Liberating the city will mean relief for Deir Ezzor’s estimated 70,000 residents, who have been reliant on erratic UN air drops of food, medicine and other supplies since fighting over the city broke out in late 2014.

Syrian media has said that civilians have already begun celebrating Isis’s defeat. Pictures and video widely shared on social media could not be independently verified.

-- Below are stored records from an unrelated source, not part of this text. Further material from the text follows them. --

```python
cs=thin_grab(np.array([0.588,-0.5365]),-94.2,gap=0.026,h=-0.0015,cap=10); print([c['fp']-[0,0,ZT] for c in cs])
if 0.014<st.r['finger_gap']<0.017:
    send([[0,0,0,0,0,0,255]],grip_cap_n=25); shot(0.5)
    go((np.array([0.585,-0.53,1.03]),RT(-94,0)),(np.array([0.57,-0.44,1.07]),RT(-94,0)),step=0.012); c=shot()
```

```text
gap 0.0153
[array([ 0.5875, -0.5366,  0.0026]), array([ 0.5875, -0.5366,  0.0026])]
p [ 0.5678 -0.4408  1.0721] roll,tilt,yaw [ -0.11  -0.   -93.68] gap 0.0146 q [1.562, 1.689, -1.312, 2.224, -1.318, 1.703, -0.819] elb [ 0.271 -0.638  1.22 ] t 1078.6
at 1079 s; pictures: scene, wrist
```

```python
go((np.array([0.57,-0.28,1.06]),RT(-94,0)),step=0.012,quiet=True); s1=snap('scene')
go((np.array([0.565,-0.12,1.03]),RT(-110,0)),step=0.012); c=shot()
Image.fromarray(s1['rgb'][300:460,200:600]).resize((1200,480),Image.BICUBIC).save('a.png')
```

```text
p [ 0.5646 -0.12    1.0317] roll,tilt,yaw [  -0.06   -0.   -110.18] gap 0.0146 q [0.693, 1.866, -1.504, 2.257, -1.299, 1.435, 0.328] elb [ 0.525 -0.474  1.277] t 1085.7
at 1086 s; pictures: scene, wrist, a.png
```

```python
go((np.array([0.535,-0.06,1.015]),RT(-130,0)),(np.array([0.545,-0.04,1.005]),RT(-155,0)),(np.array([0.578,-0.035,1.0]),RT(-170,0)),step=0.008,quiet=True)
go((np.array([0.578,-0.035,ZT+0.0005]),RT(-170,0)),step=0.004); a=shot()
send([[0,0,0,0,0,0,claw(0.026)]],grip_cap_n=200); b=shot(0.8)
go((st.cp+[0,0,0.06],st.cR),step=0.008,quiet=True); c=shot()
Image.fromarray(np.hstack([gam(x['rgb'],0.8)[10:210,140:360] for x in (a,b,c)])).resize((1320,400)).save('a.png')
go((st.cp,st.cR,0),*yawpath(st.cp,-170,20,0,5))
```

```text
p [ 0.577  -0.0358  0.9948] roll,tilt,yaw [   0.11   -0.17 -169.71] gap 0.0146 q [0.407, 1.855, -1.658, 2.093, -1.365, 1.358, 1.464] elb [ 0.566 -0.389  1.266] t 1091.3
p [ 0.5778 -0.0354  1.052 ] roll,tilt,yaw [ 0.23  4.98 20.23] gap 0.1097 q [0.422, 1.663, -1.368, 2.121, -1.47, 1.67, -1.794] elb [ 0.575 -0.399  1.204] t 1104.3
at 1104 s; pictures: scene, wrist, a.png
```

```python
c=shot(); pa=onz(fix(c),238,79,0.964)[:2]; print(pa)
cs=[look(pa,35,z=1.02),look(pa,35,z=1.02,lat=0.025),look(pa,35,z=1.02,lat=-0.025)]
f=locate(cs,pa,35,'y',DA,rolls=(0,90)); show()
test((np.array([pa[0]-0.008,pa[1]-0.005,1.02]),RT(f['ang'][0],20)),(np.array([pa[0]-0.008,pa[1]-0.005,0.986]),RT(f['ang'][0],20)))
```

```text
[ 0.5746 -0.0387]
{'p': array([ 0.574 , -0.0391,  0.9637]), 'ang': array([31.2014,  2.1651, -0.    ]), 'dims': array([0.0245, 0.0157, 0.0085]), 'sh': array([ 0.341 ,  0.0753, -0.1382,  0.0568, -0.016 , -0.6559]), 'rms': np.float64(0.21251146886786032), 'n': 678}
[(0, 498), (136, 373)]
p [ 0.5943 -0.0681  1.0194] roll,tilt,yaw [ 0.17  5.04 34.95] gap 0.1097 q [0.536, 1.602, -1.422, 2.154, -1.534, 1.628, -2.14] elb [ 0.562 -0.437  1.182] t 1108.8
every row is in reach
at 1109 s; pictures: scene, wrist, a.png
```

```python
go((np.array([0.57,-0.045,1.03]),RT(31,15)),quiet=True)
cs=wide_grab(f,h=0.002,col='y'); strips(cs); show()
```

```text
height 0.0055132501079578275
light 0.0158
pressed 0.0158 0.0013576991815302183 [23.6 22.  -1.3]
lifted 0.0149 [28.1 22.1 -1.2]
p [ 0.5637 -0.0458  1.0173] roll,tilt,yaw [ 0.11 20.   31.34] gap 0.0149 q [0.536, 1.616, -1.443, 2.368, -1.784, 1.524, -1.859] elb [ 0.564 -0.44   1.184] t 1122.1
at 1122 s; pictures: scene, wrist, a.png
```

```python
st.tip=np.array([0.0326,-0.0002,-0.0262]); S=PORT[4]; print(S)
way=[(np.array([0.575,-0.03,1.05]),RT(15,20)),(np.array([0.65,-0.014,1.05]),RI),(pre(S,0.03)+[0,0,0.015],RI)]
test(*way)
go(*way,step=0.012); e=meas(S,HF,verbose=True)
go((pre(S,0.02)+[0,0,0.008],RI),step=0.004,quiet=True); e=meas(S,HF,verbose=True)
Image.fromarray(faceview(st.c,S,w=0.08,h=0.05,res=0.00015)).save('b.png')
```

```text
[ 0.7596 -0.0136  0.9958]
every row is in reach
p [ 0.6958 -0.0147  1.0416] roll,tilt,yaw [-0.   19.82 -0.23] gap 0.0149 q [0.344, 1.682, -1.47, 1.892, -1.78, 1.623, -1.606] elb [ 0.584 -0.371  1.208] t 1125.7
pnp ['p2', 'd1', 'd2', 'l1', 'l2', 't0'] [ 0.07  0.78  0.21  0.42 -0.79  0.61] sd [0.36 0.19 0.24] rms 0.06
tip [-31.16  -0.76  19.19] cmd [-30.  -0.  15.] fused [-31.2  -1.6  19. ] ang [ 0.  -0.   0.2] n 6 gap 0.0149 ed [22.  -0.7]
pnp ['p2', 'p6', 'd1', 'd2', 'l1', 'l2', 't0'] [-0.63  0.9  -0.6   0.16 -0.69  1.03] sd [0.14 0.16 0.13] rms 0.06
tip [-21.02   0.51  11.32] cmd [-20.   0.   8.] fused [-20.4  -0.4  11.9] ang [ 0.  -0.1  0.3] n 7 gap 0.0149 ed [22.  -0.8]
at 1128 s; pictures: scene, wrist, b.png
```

Ousting Isis from Deir Ezzor will be the latest victory for Mr Assad, who has slowly gained the upper hand against Islamist and other rebel groups since Russia intervened in the conflict in 2015.

The militants are also under significant pressure in their de facto capital of Raqqa, south of Deir Ezzor, where the US-backed Arab and Kurdish Syrian Democratic Forces (SDF) has retaken the Old City in a battle which has seen significant civilian casualties.

Kurdish militia flags now fly over the city's ancient mosque as fighters prepare to take the jihadists on in the most well-defended neighbourhoods of the town.

Isis lost control of its largest city, Mosul in neighbouring Iraq, in July.

The crumbling of Isis’s “caliphate” is leading the militants to adopt increasingly desperate measures to hang on to their remaining territory and impose their rules on people under control.

New research from IHS Markit’s Conflict Monitor suggests that the jihadis are urging women to the front line as the number of available men decreases – a significant detour from their previous stance on appropriate roles for women.

Liberated from Isis, women burn their burqas and men shave off their beards

“Despite Isis’s claims to the contrary, urging women to seek an active role in combat is most likely an attempt to reduce the impact of severe manpower shortages caused by the decimation of male fighters, and a recruitment crisis,” said Ludovico Carlino, a senior analyst.

“While the group has used female suicide bombers in the past, it has not done so in the concentration seen in Mosul,” he added. “It is as yet unclear whether the spike in female suicide bombings is simply a result of the final pockets of Isis resistance with women compelled by the group to execute those attacks, or whether it represents the beginning of a wider trend of female fighters willing to take part in the group’s battles.”

The latest issue of the group’s propaganda magazine Rumiyah has called on women to take up arms during the current ”times of intense trials and extreme hardships”.

Even so, observers believe that Isis’s days as a land-holding force are numbered. The organisation is expected to mount a fierce insurgency across both countries, however, and step up its terror attacks around the world.